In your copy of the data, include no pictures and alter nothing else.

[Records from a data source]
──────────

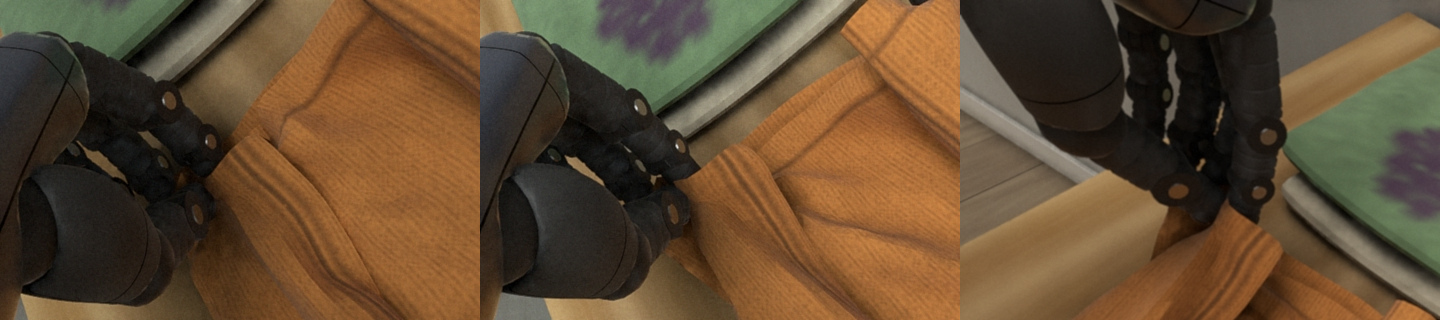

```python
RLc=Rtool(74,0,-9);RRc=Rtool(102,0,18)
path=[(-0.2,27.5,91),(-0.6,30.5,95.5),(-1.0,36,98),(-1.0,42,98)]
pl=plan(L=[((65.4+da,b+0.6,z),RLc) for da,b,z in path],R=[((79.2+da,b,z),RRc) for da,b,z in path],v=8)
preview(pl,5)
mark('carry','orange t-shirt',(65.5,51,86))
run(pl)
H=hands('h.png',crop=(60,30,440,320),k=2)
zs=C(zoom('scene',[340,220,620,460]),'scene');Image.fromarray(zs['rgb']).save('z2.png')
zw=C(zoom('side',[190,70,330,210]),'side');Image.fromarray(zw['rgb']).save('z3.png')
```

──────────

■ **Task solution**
```python
RLc=Rtool(74,0,-9);RRc=Rtool(102,0,18)
path=[(-0.2,27.5,91),(-0.6,30.5,95.5),(-1.0,36,98),(-1.0,42,98)]
pl=plan(L=[((65.4+da,b+0.6,z),RLc) for da,b,z in path],R=[((79.2+da,b,z),RRc) for da,b,z in path],v=8)
preview(pl,5)
mark('carry','orange t-shirt',(65.5,51,86))
run(pl)
H=hands('h.png',crop=(60,30,440,320),k=2)
zs=C(zoom('scene',[340,220,620,460]),'scene');Image.fromarray(zs['rgb']).save('z2.png')
zw=C(zoom('side',[190,70,330,210]),'side');Image.fromarray(zw['rgb']).save('z3.png')
```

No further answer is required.